Documentation for Python can be found here: https://docs.python.org/3.7/

Documentation for Jupyter Notebook can be found here: http://jupyter-notebook.readthedocs.io/en/latest/

The following Python packages were used and their documentation can be found at the accompanying links:

The Objective Revision Evaluation Service (ORES)

This API will be used to estimate the quality of each article drawn from source 1 above. Data will be gathered from this source through formed API requests in the notebook. ORES will return an estimated article quality and probabilities for six different rankings.

  1. FA - Featured article
  2. GA - Good article
  3. B - B-class article
  4. C - C-class article
  5. Start - Start-class article
  6. Stub - Stub-class article

You may also notice two additional categories not to be confused with the six designated above. They are error results from the ORES API and may be either 'Text Deleted' or 'Revision not Found'.

Files Created

This notebook creates 1 CSV file of data extracted and compiled as part of this analysis.
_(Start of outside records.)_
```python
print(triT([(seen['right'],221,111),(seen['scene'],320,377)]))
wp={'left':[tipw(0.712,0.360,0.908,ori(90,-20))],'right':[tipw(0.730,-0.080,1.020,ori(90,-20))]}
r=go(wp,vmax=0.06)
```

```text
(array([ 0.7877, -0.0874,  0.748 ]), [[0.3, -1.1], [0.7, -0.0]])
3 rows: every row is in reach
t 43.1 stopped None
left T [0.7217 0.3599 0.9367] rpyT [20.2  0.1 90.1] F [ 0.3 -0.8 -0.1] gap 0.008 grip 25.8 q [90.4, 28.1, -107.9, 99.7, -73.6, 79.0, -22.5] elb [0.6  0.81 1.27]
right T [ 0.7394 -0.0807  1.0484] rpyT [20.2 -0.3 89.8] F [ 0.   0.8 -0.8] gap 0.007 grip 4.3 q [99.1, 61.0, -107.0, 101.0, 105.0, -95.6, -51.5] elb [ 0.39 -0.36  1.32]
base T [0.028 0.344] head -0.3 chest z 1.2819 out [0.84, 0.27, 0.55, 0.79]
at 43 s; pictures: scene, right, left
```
name datatype descriptions
country str the country being referenced
article name str name of Wikipedia article
revision_id int the revision id referenced for when quering ORES for article quality prediction
article_quality str the predicted quality of article
population int population count in millions of people

License

This assignment code is released under the MIT license. Data Source Licenses:

  • Figshare - CC BY 4.0
  • DropBox - None Specified in Document Source

Results

I began this project with the notion that bias would be easily identified for a number of reasons. First, each country has a different level of access to internet resources. Second, many countries filter the content for which their population can access. The most pervasive of which is North Korea which is reflected in the dataset. Third, Wikipedia itself will have a different level of presence within each country. And lastly, the education level of a population will vary across countries. This is in no way an inclusive set and only one of which is can be directly related to ethical issues (goverment filtering). All of these create could potentially be a source of variance amongst the resulting dataset. This being said, bias was found but I was suprised at how drastically the data is skewed. First check out the ten countries with the most articles per million people.
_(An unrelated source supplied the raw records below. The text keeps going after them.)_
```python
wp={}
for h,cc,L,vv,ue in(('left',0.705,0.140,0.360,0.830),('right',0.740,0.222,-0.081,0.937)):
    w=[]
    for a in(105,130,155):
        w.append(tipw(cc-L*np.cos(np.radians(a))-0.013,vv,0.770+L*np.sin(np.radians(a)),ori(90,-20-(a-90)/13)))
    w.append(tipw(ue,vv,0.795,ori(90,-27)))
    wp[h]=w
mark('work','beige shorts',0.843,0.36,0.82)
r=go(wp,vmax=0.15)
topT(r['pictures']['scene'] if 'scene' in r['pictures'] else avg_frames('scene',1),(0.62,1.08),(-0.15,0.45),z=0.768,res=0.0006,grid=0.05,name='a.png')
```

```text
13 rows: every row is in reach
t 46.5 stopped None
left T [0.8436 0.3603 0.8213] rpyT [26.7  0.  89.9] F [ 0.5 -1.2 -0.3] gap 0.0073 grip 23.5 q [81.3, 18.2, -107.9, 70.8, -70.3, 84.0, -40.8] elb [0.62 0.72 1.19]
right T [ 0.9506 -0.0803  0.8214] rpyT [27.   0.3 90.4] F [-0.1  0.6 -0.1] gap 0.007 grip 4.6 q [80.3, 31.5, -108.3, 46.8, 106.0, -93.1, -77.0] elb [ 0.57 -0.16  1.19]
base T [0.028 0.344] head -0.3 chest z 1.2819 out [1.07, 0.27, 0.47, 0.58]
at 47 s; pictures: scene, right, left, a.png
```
country articles_per_million
Tuvalu 5500
Nauru 5300
San Marino 2733.3
Monaco 1000
Liechtenstein 725
Tonga 630
Marshall Islands 616.7
Iceland 515
Andorra 425
Federated States Of Micronesia 380

And the ten with the least.

country articles_per_million
Vietnam 2
Bangladesh 1.9
Thailand 1.7
Korea, North 1.5
Zambia 1.5
Ethiopia 1
Uzbekistan 0.9
China 0.8
Indonesia 0.8
India 0.7

The ten countries with the highest percentage of quality articles.

country percent_quality
Korea, North 0.179
Saudi Arabia 0.134
Central African Republic 0.118
Romania 0.115
Mauritania 0.096
Bhutan 0.091
Tuvalu 0.091
Dominica 0.083
United States 0.075
Benin 0.074

And the least quality.

country percent_quality
Namibia 0.006
Sierra Leone 0.006
Brazil 0.005
Bolivia 0.005
Fiji 0.005
Morocco 0.005
Lithuania 0.004
Nigeria 0.004
Peru 0.003
Tanzania 0.002

The most suprising thing to me was the quality of articles. We see that North Korea has only 1.5 articles per million people but of those articles, they have high percentage of good quality. I don't know who wrote these articles. Maybe the reason for such a high percentage is because the originating authors are from western sources or this is a result of North Korean governance. The ten lowest quality do not necessarily suprise me. These are countries are neither English speaking or known to have great public education systems that would lead to high quality articles being written. The tables alone don't give a general perspective of how far outlying some of these data are. I would expect, with no bias, a more symmetric distribution. These, however, are incredibly right skewed. See the static visualizations below.

Boxplot of Counts Boxplot of Quality

Future Work

The analysis in this notebook leads to several more questions in regards to the where this bias comes from. Obviously a strong bias exists. Joining this dataset with the world indicators could bring to light more meaningful insights into the problem.